Gdy Gustaw musi się zmienić w Batmana
Wojna i geopolityczna zawierucha przypominają nam, że trwałość instytucji, jakie znamy, zależy także od gotowości do wzięcia na siebie najwyższego ryzyka. Paradoks polega na tym, że ofiara nie mieści się w granicach ich działania, bo najwyższego ryzyka nie sposób zoptymalizować ani nim zarządzać
Zachodni ład instytucjonalny, zdolny objąć nie tylko lokalne wspólnoty rodzinne i plemienne, lecz całe narody złożone z wolnych jednostek, jest kruchym stanem równowagi w grze, którą prowadzą członkowie elity ze sobą i z ludem, władza z opozycją i podwładnymi, pracownicy z pracodawcami, nauczyciele z uczniami, kierowcy z rowerzystami, żony z mężami – każdy z nas w relacji do wszystkich pozostałych.
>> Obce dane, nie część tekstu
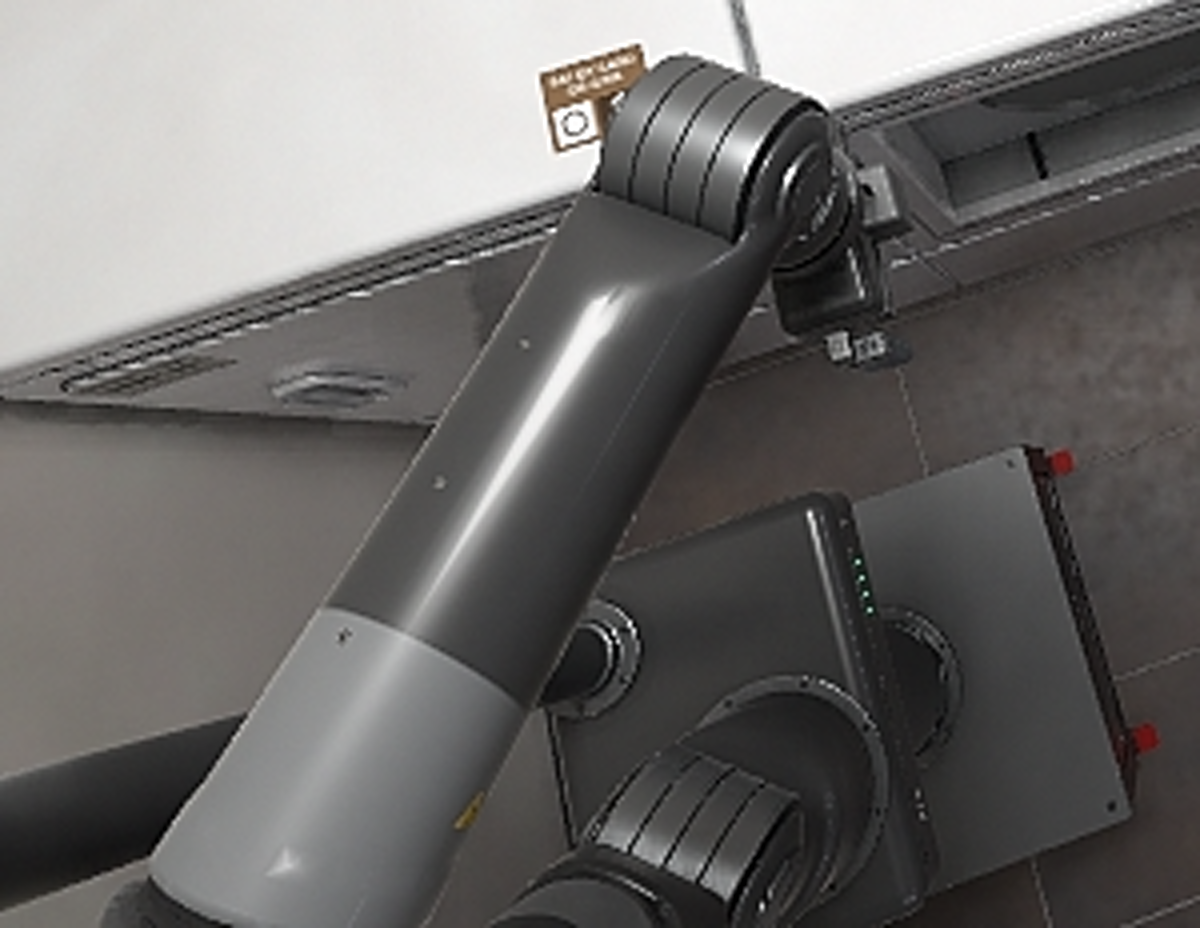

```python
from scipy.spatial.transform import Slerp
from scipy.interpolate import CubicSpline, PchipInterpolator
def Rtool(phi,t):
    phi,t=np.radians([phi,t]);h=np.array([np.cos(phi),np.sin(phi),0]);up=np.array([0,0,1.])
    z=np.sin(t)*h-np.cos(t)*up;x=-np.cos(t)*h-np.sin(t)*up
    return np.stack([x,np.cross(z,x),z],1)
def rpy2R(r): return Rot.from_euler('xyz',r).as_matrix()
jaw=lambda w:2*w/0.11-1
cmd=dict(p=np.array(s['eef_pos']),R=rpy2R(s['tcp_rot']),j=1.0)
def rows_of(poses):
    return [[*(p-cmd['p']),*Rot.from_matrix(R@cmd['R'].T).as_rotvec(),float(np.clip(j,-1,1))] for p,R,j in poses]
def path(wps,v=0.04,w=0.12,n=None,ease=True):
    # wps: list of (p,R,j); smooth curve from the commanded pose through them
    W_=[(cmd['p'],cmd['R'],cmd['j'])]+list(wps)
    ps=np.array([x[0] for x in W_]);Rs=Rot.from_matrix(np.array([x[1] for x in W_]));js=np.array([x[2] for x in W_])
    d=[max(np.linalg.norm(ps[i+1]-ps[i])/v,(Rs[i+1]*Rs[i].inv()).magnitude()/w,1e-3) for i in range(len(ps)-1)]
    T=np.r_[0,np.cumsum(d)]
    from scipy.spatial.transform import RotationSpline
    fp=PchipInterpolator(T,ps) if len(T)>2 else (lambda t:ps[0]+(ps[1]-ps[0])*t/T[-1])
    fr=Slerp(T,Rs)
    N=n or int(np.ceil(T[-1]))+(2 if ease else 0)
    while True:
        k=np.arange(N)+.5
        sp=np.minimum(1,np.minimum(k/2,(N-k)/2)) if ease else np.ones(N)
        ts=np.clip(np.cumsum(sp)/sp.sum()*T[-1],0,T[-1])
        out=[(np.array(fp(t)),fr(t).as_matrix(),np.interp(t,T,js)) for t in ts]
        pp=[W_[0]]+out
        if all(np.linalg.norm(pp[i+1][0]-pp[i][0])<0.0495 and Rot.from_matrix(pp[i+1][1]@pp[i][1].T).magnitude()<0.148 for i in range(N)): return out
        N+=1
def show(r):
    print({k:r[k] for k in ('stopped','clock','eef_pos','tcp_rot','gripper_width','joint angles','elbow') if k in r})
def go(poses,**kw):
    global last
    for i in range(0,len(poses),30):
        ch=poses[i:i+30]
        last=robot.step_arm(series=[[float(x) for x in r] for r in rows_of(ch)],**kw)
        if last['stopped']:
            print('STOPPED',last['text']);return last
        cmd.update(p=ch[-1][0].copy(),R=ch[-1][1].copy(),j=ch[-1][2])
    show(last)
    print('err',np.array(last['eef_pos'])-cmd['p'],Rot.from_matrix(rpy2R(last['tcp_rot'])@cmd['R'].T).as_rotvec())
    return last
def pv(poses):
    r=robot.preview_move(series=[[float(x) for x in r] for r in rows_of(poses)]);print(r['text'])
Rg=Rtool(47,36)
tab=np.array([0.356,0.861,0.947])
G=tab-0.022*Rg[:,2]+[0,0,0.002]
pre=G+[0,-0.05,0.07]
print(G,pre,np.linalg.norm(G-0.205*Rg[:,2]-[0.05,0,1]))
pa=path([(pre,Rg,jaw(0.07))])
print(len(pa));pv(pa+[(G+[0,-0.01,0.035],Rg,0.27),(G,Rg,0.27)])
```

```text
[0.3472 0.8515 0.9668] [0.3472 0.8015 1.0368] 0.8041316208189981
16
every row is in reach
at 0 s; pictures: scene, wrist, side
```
W tej grze decydujemy się na kooperację z ludźmi, których najczęściej nie znamy, z którymi nie jesteśmy spokrewnieni, licząc, że ich strategia będzie analogiczna. Dobrowolnie poddajemy się mocy norm i zasad, licząc, że pozostali uczynią podobnie. Decydujemy się podpisać swoisty kontrakt – umowę społeczną, jak to określił Thomas Hobbes. Podejmujemy więc ryzyko, domniemywając, że koniec końców ta kooperacja i gra według zasad przyniesie nam więcej korzyści niż granie krótkoterminowo tylko na siebie. Ta decyzja wyłącza nas ze stanu naturalnego, gdzie – jak się powszechnie, choć nie do końca słusznie uważa – każda jednostka za wszelką cenę dąży tylko do własnego przetrwania. Umowa społeczna przenosi nas w dziedzinę norm i reguł, a więc pewnych wartościowań, oczekiwań, konwencji.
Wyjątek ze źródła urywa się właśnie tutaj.